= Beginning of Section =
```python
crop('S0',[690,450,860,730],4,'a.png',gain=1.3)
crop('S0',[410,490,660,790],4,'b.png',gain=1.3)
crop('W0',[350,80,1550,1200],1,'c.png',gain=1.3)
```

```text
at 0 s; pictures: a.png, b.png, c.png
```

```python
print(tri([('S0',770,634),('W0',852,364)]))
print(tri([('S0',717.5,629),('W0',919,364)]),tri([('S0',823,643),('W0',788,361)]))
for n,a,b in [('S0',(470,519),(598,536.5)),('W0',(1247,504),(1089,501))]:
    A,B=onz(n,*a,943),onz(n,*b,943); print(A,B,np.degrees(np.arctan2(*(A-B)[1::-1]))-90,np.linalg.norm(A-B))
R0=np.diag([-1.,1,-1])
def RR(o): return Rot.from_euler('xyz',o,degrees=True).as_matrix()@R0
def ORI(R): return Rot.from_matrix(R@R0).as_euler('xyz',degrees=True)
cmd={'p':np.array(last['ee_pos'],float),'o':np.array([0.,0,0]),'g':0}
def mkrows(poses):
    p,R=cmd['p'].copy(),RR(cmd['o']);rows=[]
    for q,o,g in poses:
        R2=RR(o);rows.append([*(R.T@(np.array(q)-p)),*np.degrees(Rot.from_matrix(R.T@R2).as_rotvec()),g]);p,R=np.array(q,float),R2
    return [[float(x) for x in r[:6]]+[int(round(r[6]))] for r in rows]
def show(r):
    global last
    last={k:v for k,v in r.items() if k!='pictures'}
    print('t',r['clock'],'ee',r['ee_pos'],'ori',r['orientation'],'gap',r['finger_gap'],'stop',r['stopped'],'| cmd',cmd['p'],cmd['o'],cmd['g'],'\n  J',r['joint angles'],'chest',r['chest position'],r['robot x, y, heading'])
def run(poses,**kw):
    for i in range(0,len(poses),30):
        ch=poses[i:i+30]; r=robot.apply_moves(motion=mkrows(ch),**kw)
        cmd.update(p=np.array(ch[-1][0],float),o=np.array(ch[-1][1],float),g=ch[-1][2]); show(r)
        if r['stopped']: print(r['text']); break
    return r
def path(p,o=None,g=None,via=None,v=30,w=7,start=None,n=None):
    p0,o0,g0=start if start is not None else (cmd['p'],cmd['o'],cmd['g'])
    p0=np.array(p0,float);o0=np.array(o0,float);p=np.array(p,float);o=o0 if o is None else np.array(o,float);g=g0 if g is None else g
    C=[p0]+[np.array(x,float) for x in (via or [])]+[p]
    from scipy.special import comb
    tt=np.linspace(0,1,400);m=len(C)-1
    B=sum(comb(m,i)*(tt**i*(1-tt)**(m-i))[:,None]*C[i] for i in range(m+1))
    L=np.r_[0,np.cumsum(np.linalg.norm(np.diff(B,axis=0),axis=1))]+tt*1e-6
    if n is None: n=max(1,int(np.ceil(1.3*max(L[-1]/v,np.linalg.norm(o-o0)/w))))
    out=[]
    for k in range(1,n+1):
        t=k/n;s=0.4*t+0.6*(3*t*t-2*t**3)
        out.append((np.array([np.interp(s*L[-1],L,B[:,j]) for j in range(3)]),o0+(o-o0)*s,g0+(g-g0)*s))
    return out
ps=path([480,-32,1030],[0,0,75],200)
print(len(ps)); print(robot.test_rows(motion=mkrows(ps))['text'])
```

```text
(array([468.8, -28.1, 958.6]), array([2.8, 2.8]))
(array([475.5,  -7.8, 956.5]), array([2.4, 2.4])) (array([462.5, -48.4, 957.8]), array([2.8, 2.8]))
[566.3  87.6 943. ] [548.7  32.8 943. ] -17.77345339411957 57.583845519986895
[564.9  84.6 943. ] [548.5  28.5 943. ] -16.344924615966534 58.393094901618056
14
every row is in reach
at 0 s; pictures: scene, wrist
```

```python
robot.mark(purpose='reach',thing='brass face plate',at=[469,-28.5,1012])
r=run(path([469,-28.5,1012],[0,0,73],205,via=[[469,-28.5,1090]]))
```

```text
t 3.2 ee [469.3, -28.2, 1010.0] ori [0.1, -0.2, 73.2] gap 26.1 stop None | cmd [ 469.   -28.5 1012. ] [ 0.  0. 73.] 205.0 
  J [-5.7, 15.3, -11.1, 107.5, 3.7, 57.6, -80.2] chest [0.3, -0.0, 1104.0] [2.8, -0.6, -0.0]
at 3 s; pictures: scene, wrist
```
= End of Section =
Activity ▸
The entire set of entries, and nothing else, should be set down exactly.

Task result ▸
```python
crop('S0',[690,450,860,730],4,'a.png',gain=1.3)
crop('S0',[410,490,660,790],4,'b.png',gain=1.3)
crop('W0',[350,80,1550,1200],1,'c.png',gain=1.3)
```

```text
at 0 s; pictures: a.png, b.png, c.png
```

```python
print(tri([('S0',770,634),('W0',852,364)]))
print(tri([('S0',717.5,629),('W0',919,364)]),tri([('S0',823,643),('W0',788,361)]))
for n,a,b in [('S0',(470,519),(598,536.5)),('W0',(1247,504),(1089,501))]:
    A,B=onz(n,*a,943),onz(n,*b,943); print(A,B,np.degrees(np.arctan2(*(A-B)[1::-1]))-90,np.linalg.norm(A-B))
R0=np.diag([-1.,1,-1])
def RR(o): return Rot.from_euler('xyz',o,degrees=True).as_matrix()@R0
def ORI(R): return Rot.from_matrix(R@R0).as_euler('xyz',degrees=True)
cmd={'p':np.array(last['ee_pos'],float),'o':np.array([0.,0,0]),'g':0}
def mkrows(poses):
    p,R=cmd['p'].copy(),RR(cmd['o']);rows=[]
    for q,o,g in poses:
        R2=RR(o);rows.append([*(R.T@(np.array(q)-p)),*np.degrees(Rot.from_matrix(R.T@R2).as_rotvec()),g]);p,R=np.array(q,float),R2
    return [[float(x) for x in r[:6]]+[int(round(r[6]))] for r in rows]
def show(r):
    global last
    last={k:v for k,v in r.items() if k!='pictures'}
    print('t',r['clock'],'ee',r['ee_pos'],'ori',r['orientation'],'gap',r['finger_gap'],'stop',r['stopped'],'| cmd',cmd['p'],cmd['o'],cmd['g'],'\n  J',r['joint angles'],'chest',r['chest position'],r['robot x, y, heading'])
def run(poses,**kw):
    for i in range(0,len(poses),30):
        ch=poses[i:i+30]; r=robot.apply_moves(motion=mkrows(ch),**kw)
        cmd.update(p=np.array(ch[-1][0],float),o=np.array(ch[-1][1],float),g=ch[-1][2]); show(r)
        if r['stopped']: print(r['text']); break
    return r
def path(p,o=None,g=None,via=None,v=30,w=7,start=None,n=None):
    p0,o0,g0=start if start is not None else (cmd['p'],cmd['o'],cmd['g'])
    p0=np.array(p0,float);o0=np.array(o0,float);p=np.array(p,float);o=o0 if o is None else np.array(o,float);g=g0 if g is None else g
    C=[p0]+[np.array(x,float) for x in (via or [])]+[p]
    from scipy.special import comb
    tt=np.linspace(0,1,400);m=len(C)-1
    B=sum(comb(m,i)*(tt**i*(1-tt)**(m-i))[:,None]*C[i] for i in range(m+1))
    L=np.r_[0,np.cumsum(np.linalg.norm(np.diff(B,axis=0),axis=1))]+tt*1e-6
    if n is None: n=max(1,int(np.ceil(1.3*max(L[-1]/v,np.linalg.norm(o-o0)/w))))
    out=[]
    for k in range(1,n+1):
        t=k/n;s=0.4*t+0.6*(3*t*t-2*t**3)
        out.append((np.array([np.interp(s*L[-1],L,B[:,j]) for j in range(3)]),o0+(o-o0)*s,g0+(g-g0)*s))
    return out
ps=path([480,-32,1030],[0,0,75],200)
print(len(ps)); print(robot.test_rows(motion=mkrows(ps))['text'])
```

```text
(array([468.8, -28.1, 958.6]), array([2.8, 2.8]))
(array([475.5,  -7.8, 956.5]), array([2.4, 2.4])) (array([462.5, -48.4, 957.8]), array([2.8, 2.8]))
[566.3  87.6 943. ] [548.7  32.8 943. ] -17.77345339411957 57.583845519986895
[564.9  84.6 943. ] [548.5  28.5 943. ] -16.344924615966534 58.393094901618056
14
every row is in reach
at 0 s; pictures: scene, wrist
```

```python
robot.mark(purpose='reach',thing='brass face plate',at=[469,-28.5,1012])
r=run(path([469,-28.5,1012],[0,0,73],205,via=[[469,-28.5,1090]]))
```

```text
t 3.2 ee [469.3, -28.2, 1010.0] ori [0.1, -0.2, 73.2] gap 26.1 stop None | cmd [ 469.   -28.5 1012. ] [ 0.  0. 73.] 205.0 
  J [-5.7, 15.3, -11.1, 107.5, 3.7, 57.6, -80.2] chest [0.3, -0.0, 1104.0] [2.8, -0.6, -0.0]
at 3 s; pictures: scene, wrist
```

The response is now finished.